Self-knowledge — and the willingness to keep deepening it. My own therapy cracked something open. Silent meditation retreats deepened it. Psychedelic work has deepened it further. None of this is something I did once and finished. It's an ongoing practice, and it's the foundation of everything I now offer professionally. The career skills will come and go. Self-knowledge is the one capacity that compounds across every chapter of your life.
Life experience, and trusting that it counts. My grey hair is a feature in this job, not a liability. Coming to therapy as a second career means I'm not pretending to understand what it's like to manage a complex life. I lived it — a demanding career, a long marriage, parenting, supporting a disabled spouse, real loss, real recovery. The experience you already have is not wasted. It's the substrate everything else grows from.
On my parents
This was the part of the interview I found most surprising to write.
My parents gave me tremendous confidence. They told me consistently that I could do anything — and I believed them, which is a genuine gift. When I left my career in my 50s to become a therapist, they were proud of me again.

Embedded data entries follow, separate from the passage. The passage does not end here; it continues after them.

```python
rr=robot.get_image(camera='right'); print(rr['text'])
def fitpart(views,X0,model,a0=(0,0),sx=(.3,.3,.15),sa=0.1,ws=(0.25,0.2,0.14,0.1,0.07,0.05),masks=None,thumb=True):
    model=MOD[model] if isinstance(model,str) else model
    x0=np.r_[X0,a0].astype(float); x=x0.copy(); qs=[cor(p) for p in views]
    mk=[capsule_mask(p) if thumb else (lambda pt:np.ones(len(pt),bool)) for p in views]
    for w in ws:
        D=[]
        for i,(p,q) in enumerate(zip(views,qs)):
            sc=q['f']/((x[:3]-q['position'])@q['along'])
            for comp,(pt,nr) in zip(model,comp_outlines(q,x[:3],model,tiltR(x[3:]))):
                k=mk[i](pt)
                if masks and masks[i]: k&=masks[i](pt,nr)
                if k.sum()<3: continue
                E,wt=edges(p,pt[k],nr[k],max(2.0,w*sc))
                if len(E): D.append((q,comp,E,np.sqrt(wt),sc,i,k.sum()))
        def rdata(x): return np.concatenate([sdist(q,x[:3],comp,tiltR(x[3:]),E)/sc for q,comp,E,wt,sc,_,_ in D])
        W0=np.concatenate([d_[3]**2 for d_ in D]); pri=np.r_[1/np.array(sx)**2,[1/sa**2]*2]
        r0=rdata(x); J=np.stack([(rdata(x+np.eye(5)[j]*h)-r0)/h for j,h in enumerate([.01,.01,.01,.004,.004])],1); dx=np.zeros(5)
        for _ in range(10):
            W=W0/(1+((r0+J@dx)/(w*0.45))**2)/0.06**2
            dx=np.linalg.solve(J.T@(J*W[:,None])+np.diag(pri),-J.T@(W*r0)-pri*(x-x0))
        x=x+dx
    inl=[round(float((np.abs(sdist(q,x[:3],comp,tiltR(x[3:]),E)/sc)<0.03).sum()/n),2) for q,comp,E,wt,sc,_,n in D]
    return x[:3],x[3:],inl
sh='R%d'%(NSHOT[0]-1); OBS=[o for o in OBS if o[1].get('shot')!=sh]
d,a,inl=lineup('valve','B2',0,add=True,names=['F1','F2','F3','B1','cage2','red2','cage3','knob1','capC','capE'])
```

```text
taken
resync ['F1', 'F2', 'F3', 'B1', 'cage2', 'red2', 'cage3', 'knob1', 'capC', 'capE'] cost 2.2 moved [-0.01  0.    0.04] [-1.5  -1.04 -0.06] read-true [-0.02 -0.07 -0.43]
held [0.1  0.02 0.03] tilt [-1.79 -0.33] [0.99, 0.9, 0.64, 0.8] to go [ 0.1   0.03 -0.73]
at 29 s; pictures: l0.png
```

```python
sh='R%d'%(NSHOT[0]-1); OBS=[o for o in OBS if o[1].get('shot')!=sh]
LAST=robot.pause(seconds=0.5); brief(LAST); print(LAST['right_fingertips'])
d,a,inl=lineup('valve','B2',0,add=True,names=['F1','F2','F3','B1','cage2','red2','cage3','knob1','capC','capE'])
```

That kind of steady belief is something I don't take for granted.
But I also shared a second layer: "You can do anything" became, in practice, "you should do everything." The over-achievement the world kept praising me for was also keeping me out of contact with myself. It took me until my 50s to see the difference.
I don't think my parents could have known to teach me that part. Most parents of their generation couldn't. But the foundation they built is what made it possible for me to eventually figure it out. You can't reexamine a belief in yourself that you never had in the first place.
The interview also includes a bit about my dogs and my motorcycle, which I'll let you discover on your own.
If any of this resonates — the part about looking fine on the outside while something quietly isn't working, the part about being too busy to actually be there — that's exactly the territory I work in.
Read the full interview at Bold Journey →
And if you'd like to talk about whether therapy might be right for you, I offer a free consultation. You can reach me at jillstherapy.com/contact.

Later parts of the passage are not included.